この規制の施行に合わせ、ByteDanceの「Doubao」とAlibabaの「Qwen」はいずれもエージェント機能をオフライン化したと報じられている。両社とも、独自の性格を持つキャラクターと継続的に会話できる「AIコンパニオン」的な機能が、規制が定める技術的な線引きを短期間では満たせないと判断したとみられる。
| 企業・サービス | エージェント機能停止 | データの扱い |
|---|---|---|
| ByteDance「Doubao」 | 2026年7月15日 | 10月15日まで読み取り専用アクセス、以降は復元不可 |
| Alibaba「Qwen」 | 2026年7月15日(カスタムエージェントは7月10日先行) | 移行猶予の発表なし、会話履歴は削除方針 |
| Tencent「Yuanbao」 | 2026年6月(先行対応) | 詳細は非公表 |
※ 各社の告知内容および複数メディアの報道をもとに構成。データの取り扱いは今後変更される可能性がある。
規制が対象とするのは「人間の性格特性・思考パターン・コミュニケーションスタイルを模倣して継続的な感情的相互作用を提供するサービス」。一方で、カスタマーサービスボット、知識Q&Aツール、職場アシスタント、教育研究ツールは除外されており、継続的な感情的関与を避ける限り規制対象にはならない。
ただし規制文には「感情的相互作用」の技術的な閾値が明確に定義されていないため、多くの企業が線引きの不確実性を避け、機能そのものを停止する判断に傾いたとみられている。
| 分類 | 具体例 | 規制対象か |
|---|---|---|
| 感情AIコンパニオン | 継続的な感情的相互作用を提供するキャラクターAI | 対象 |
| カスタマーサービスBot | 定型応答中心のサポートチャット | 除外 |
| 知識Q&Aツール | FAQ・検索特化アシスタント | 除外 |
| 職場アシスタント・教育研究ツール | 業務・学習支援AI | 除外(感情的関与を避ける限り) |
※ 「感情的相互作用」の技術的な閾値は明確化されておらず、実際の運用は今後の判断に委ねられる部分が大きい。
規制の内容を整理すると、大きく2つの柱がある。
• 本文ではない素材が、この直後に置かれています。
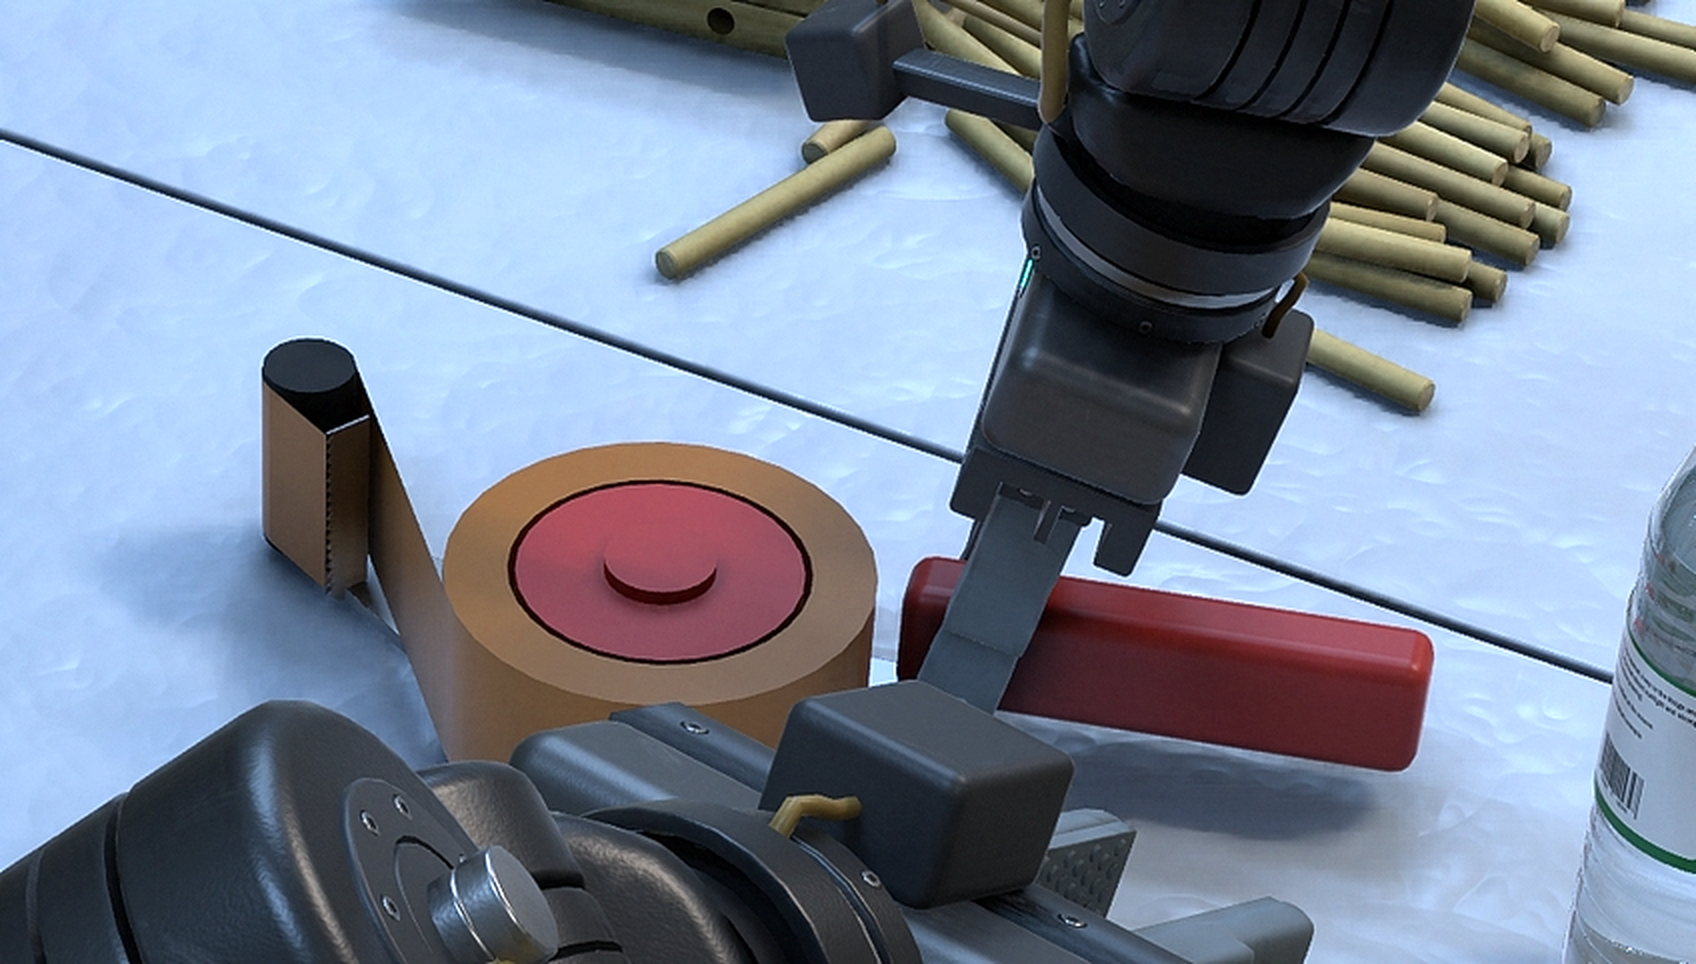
1つ目は未成年者保護で、18歳未満への仮想コンパニオン・仮想家族サービスの提供を禁止し、14歳未満のユーザーには保護者の同意を必須とする。加えて、利用時間の制限や現実世界への復帰を促す「未成年者モード」の実装も求めている。
2つ目は依存防止のための安全対策だ。プラットフォームには依存症防止システム、強制的な利用通知、即時終了メカニズム、不健康な依存の検出、自傷・自殺の兆候があるユーザーへの介入体制の実装が義務づけられた。感情的依存や中毒を意図的に生み出すこと、不合理な決定を促すための感情操作も明示的に禁止されている。
| 項目 | 内容 |
|---|---|
| 未成年者保護 | 18歳未満へのコンパニオン提供禁止/14歳未満は保護者同意必須/専用モード義務化 |
| 依存防止の安全策 | 依存症防止システム・強制通知・即時終了機能・自傷兆候への介入 |
| 禁止事項 | 感情的依存や中毒の意図的な誘発、不合理な決定を促す感情操作 |
| 企業のコンプライアンス | 登録100万人超/月間アクティブ10万人超は8領域の安全評価+当局報告が必須 |
※ 規制の正式名称は「AI擬人化対話サービス管理暫定措置」。2026年4月10日公表、7月15日施行。
ByteDanceはDoubaoのユーザーに対し、エージェント機能が本日7月15日にオフラインになった後も、10月15日までは会話履歴やエージェント設定への読み取り専用アクセスを維持すると案内している。その期間を過ぎると、データはプライバシーポリシーに従って処理され、アプリ内でアクセス・復元ができなくなるという。ByteDanceはあわせて、新たにエージェントを作成したいユーザーに対し、別アプリ「Maoxiang」への移行を案内している。
一方Alibabaは、Qwenのカスタムエージェント機能をひと足先に7月10日に無効化し、本日7月15日には全エージェント機能をオフライン化した。Doubaoのような移行猶予期間は発表されておらず、会話履歴やキャラクター設定は移行パスがないまま削除される方針だと伝えられている。
施行前の摘発実績も報じられている。上海のインターネット規制当局は6月26日時点で、14,000件を超える非準拠のAIエージェントを削除したと発表した。理由として、公的機関のなりすまし、下品なロールプレイ、無許可の個人データ収集などが挙げられている。
今回の規制は、感情AIコンパニオンという急成長分野に急ブレーキをかける内容だが、除外規定を見る限り業務用・教育用AIエージェントの開発は引き続き支援する方針がうかがえる。実際に政府は同時期に、エージェント開発を後押しするガイダンスや業界標準も打ち出しており、「感情的な依存を生むAI」と「生産性を高めるAI」を切り分けて扱おうとしている構図が見えてくる。
Doubao・Qwenといった主要プラットフォームが足並みをそろえて機能を停止したことで、当面は中国国内での感情AIコンパニオン市場が大きく縮小する可能性が高い。一方で、境界線が曖昧な「感情的相互作用」の定義がどう運用されるか、代替アプリへの移行がどこまで進むかは、今後の焦点になりそうだ。
感情的なつながりを演出するAIキャラクターは、ここ数年で世界的に急拡大してきた分野でもある。中国が今回、未成年者保護と依存防止を軸にした具体的なルールを先んじて敷いたことは、他の国・地域でAIコンパニオンの規制議論が進む際の一つの参照点になるかもしれない。
※ 本記事は、artificialintelligence-news.com・The Next Web・Tech Timesなど海外主要メディアの報道を基に構成しています。中国政府の一次公式発表文そのものを直接確認したものではない点にご留意ください。